I did try to open it but WinZip is a chargeable program now and I don't really need it.

Tony
 
I think the pump is fine (it's just some crud stuck to the front). So, no other way than to drain everything down? Assume that means thermal store, radiators and water to the hot water tank?
 
Drain down. Also, change the pump valves at same time. The type you've got a leaks waiting to happen.

Remember to buy a large volume of inhibitor to add once it'd been refilled and operating for a few days without fault.
 
Ben have you checked that there are no isolation valves on the flow, to and from the valve and the return connection, you have got the pump isolation valve (but wouldn't trust it).

If you can post additional pictures or draw up a schematic there may be an easier option.
 
Thanks for all advice so far - will try to get more pics/sketch out system later in week (I've very cleverly managed to knacker my foot today!)
 
It is a mixing valve. Change the valve. Some makers have kits that only replace the sealing glands, which are cheap.
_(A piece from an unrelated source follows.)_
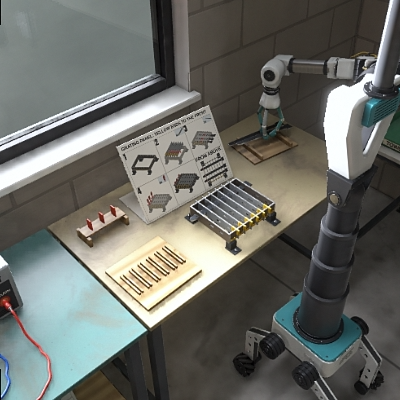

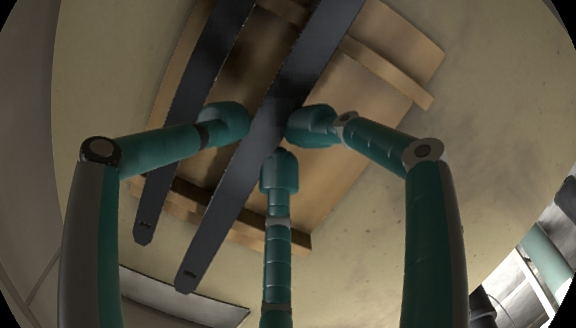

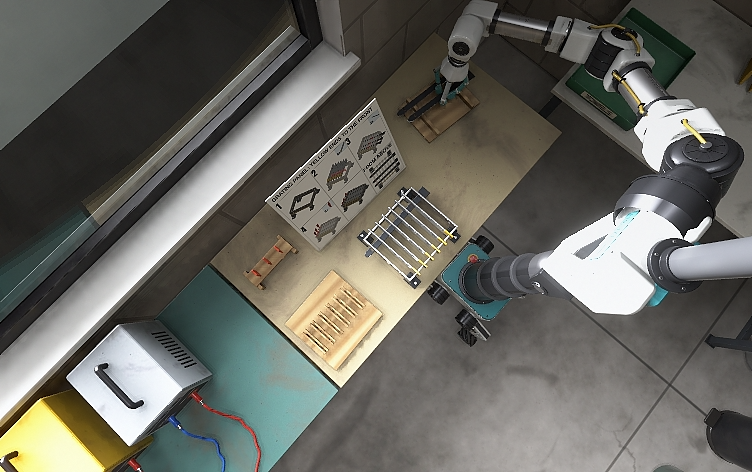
Check before buying a whole new valve. Do not change the actuator.
 
Last edited:
Drain down. Also, change the pump valves at same time. The type you've got a leaks waiting to happen.

Remember to buy a large volume of inhibitor to add once it'd been refilled and operating for a few days without fault.
Yes. use pump adapters and a full flow ball valve on each side. Those valves act as restrictions.
 
Hello all

Managed to roughly map what is going on - hope it makes sense. Have not managed to map whole system, just the boiler and thermal store. These then link to system in loft (header tank, hot water storage tank). Could not see any isolation valves other than those on either side of the pump (I note comments re. not trusting these). Quite happy with idea of cutting in new valves - assuming one each on C and D and possibly to left of faulty valve? What I'm not quite sure of is where A -D lead to/from and direction of flow. And not clear as to what process of draining down would be.

upload_2015-10-3_10-51-1.png
 
Please can you provide additional information on your current system setup.

1- make and model of pellet boiler
2- make and size of thermal store
3- what heat emitters you have in the property.
4- additional pics of pipe work from boiler to store and from store to property.